Я сказал, что мне восемнадцать, но я постоянно разъезжаю и не могу обещать каждую неделю в течение года проходить подготовку. Он сказал, что все утрясет, и в тот же вечер, уже в форме, я отправился в Монтеррей, пробыл там две недели вернулся и стоял на каком-то перекрестке в Лoc-Анджелесе, глядя на светофор, когда в своем стареньком «бьюике» с опущенным верхом подкатил младший брат моего отца Мигран. Я его окликнул и вспрыгнул в машину.

Очень хорошо я себя веду! Я что, не догадываюсь, что мать, сестры и брат разыскивают меня?

Он остановился у почты и дал моей матери телеграмму.

На этом можно бы и кончить, но однажды в Монтеррее, гуляя с увольнительной в кармане, я услышал из какой-то бильярдной пластинку с песней «Валенсия», и она настолько вошла в мою жизнь, что я взял ее в свой роман «Приключения Весли Джексона». Пару недель назад я снова ее услышал, по радио, пели на испанском языке, а еще через несколько дней, читая парижскую колонку «Геральд трибюн», узнал, что умер человек, который ее сочинил. — Паллида. Я не знал, что все эти годы он был живой, и, узнав теперь, что он умер, пережил острое чувство утраты.

«Валенсия» стала частью моей жизни и борьбы, моей сокровенной частью.

Школа


Первые десять лет жизни — это действительно годы, в особенности первые шесть, и из них первых трех как бы нет, потому что человек их не помнит, он потом что-то узнает и по кусочкам сложит в целое. И следующие три года не легче, потому что человек уже не маленький, но еще, конечно, не большой и живет он не в родном доме, хотя ему повезло — рядом сестры и брат, а это худо-бедно уже почти семья.

С седьмым годом получше, потому что сложился характер. И теперь все решат время и перемены. В положенный срок он отсюда уедет переедет в другое место, в родной дом, и жизнь пойдет совсем другим порядком. Может, это случится в следующем году, может, через два. но никак не позже, потому что Генри уже девять. Зейбл двенадцать, а Козетт все пятнадцать.

И случилось это уже в том году: поезд увез всех на юг, в родные места — от Окленда до Фресно двести миль.

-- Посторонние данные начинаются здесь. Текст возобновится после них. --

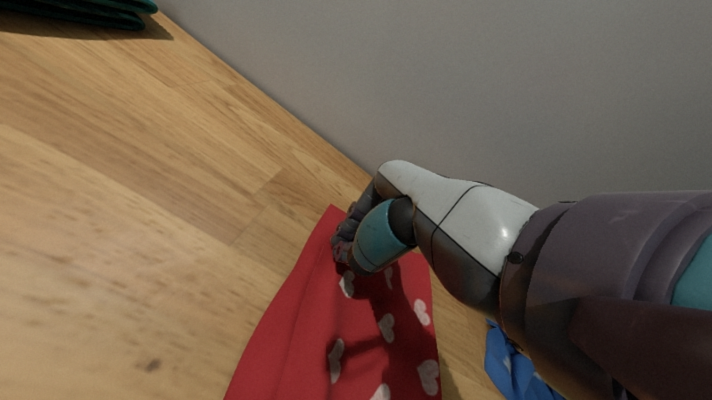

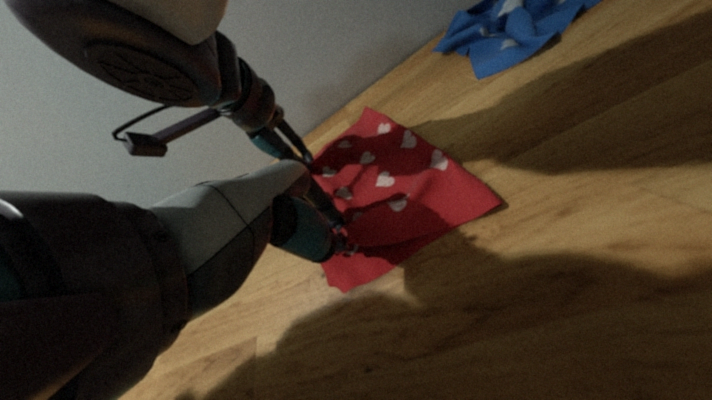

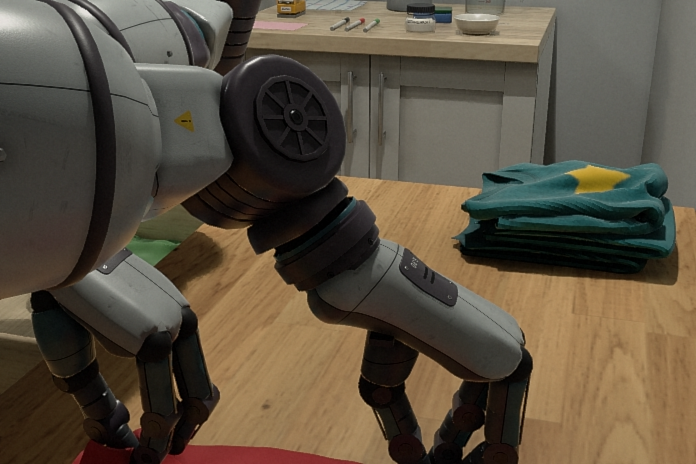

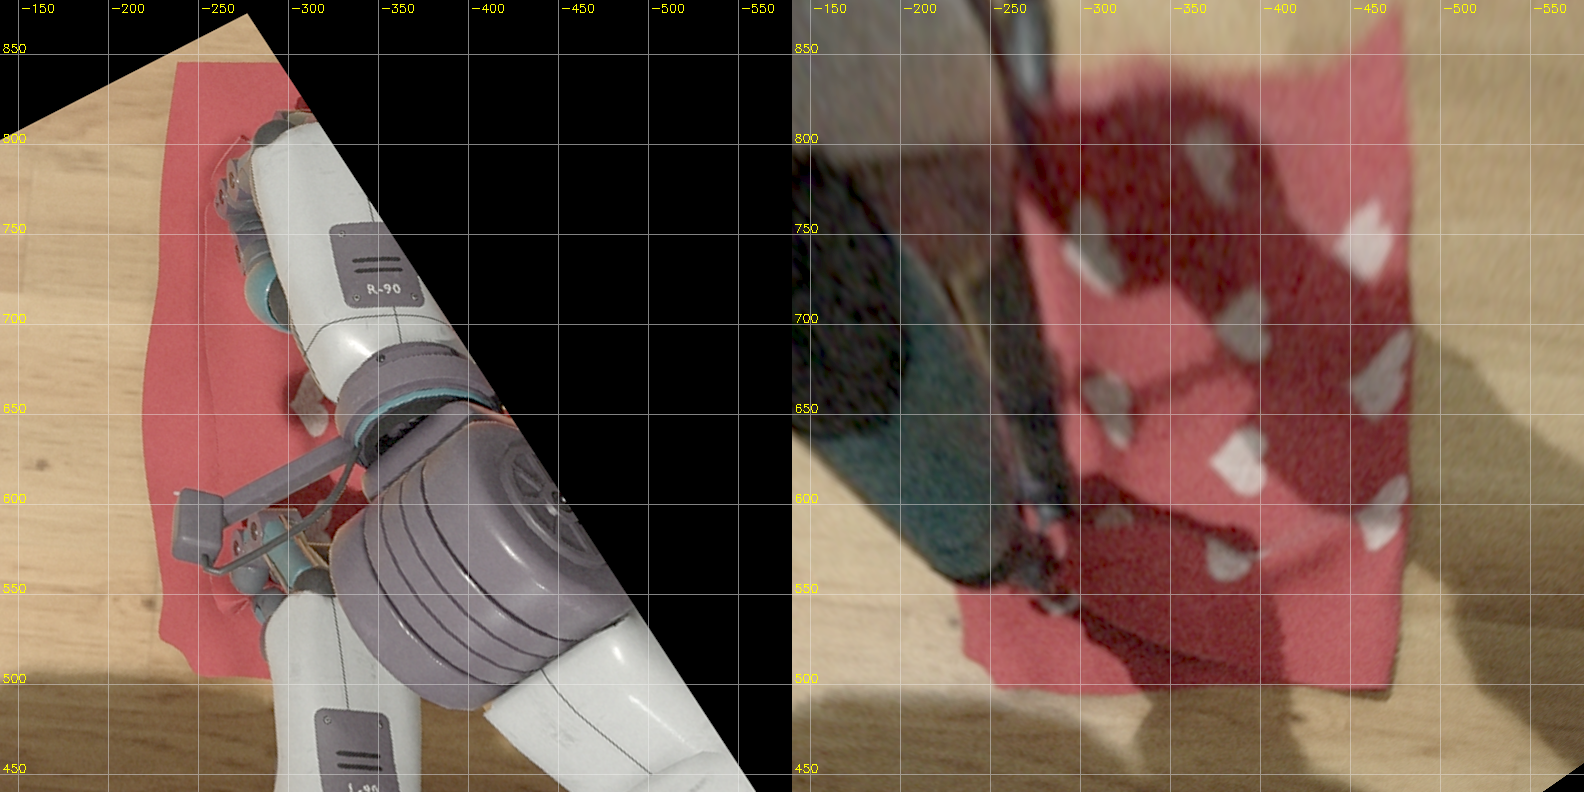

Годы от семи до десяти лет — очень противные годы, потому что вмешалась школа, встала проблема чтения и письма. Я думал, и никогда с ними не справлюсь, но я не хочу валить с больной головы на здоровую: у меня не получалось, зато у других получалось замечательно. В конечном счете получилось и у меня. Вдруг все стало очень простым. Я стал читать, стал писать и почувствовал себя невероятно счастливым.

Мой почерк находили превосходным, может быть, даже лучшим во всей школе, и то, что я писал, тоже не оставляло учителей равнодушными, некоторые возражали, что я пишу длинно и отклоняюсь от темы, а главное, выражаю странные мысли: пусть богатые не волнуются о бедных — бедные, скорее всего, богаче богатых; пусть гордецы задумаются о себе самих — может, им нечем особенно гордиться; пусть счастливцы, вознесенные заслуженно, поделятся счастьем с другими, не объедаясь им в одиночку.